The hospitality industry has been a high profile COVID casualty. For an already low margin business, the combination of prolonged closures followed by socially distanced openings, supply issues and staff shortages has been very damaging. For the UK, Brexit has magnified these effects. 

Figure 1 shows credit trends for the UK and US Restaurants and Bars sector.

Figure 1: Restaurants and Bars, UK vs. US

From March 2020, deterioration was initially steeper in the US, with credit risk rising by 60% by October 2020. UK credit risk also rose sharply over the same period, with a 40% increase over the same period.

Since then, the US has shown an erratic but generally positive trend (despite a sharp blip down in May 2021). The UK clearly saw a short-lived benefit from the “Eat Out to Help Out’ campaign in Q4 2020, but it has been in steady decline since the start of 2021. 

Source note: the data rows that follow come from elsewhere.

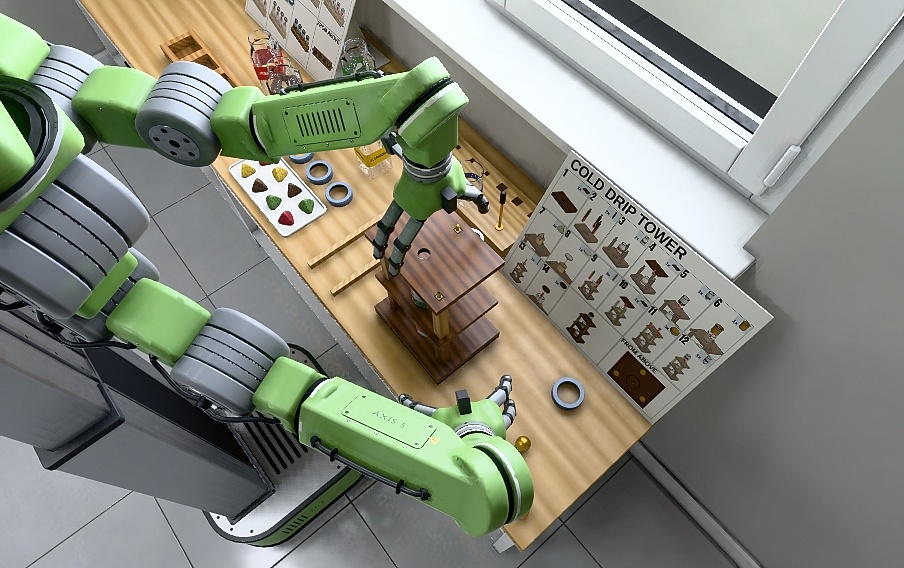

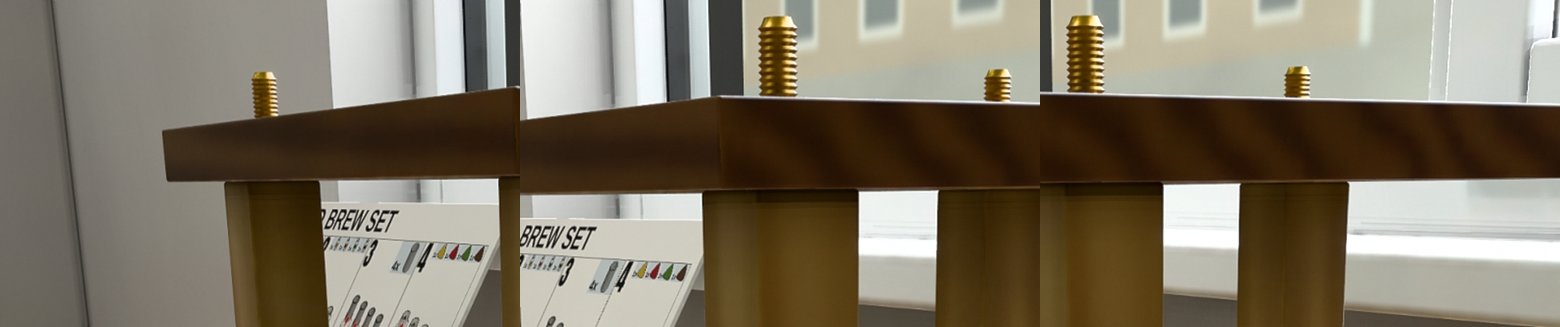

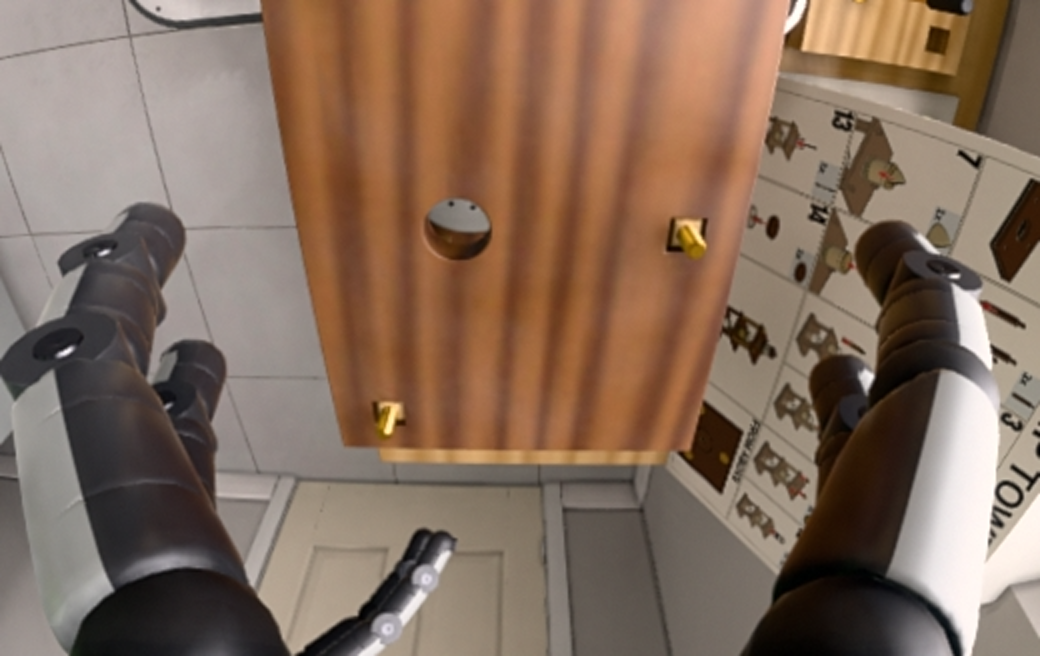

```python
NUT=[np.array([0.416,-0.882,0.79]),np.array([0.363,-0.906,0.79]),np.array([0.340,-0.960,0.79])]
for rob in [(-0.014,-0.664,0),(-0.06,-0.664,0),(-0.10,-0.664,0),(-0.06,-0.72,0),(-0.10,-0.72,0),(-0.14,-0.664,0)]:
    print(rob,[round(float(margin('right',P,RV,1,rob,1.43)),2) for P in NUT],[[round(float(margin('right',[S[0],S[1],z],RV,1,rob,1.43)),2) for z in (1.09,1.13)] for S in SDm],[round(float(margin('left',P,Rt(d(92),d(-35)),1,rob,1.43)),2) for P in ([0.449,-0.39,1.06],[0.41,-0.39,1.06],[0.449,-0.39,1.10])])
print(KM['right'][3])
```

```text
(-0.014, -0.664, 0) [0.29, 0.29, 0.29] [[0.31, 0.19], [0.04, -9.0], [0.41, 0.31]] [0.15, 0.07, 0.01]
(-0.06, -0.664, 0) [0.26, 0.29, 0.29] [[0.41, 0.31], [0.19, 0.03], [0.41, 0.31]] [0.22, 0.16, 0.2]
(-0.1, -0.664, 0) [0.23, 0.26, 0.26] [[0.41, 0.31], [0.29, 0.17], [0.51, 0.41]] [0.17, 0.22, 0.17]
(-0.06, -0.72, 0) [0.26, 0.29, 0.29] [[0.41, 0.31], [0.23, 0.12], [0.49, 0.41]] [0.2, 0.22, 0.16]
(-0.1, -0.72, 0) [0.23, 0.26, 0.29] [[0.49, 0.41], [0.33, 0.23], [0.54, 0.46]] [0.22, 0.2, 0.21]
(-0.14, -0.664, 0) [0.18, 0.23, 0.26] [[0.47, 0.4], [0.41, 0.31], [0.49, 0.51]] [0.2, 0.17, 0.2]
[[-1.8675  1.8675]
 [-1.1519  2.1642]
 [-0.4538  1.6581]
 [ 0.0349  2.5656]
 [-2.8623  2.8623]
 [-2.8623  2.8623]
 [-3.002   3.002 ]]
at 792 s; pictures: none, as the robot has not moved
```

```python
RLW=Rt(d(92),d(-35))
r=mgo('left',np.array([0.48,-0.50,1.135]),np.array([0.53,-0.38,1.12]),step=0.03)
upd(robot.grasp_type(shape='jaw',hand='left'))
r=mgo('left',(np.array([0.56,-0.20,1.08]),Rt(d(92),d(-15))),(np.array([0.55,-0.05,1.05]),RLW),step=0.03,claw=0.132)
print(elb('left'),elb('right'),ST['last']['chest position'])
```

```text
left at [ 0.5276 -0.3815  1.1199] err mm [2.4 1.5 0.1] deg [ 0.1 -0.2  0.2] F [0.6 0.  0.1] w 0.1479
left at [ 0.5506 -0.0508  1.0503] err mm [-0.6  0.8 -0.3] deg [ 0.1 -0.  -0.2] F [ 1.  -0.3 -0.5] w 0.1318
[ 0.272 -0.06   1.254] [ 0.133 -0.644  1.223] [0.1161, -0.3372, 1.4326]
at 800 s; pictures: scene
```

The two sectors have now almost reversed positions since October 2020, with UK risk up 60% since the initial COVID outbreak while the US has recovered about a third of its initial deterioration.

These trends are reflected in the pattern of upgrades and downgrades for the Restaurants and Bars sector in the two countries.  Figure 2 breaks the pandemic period into the 6 months to August 2020 and the following 12 months to August 2021 [please continue below to access full report].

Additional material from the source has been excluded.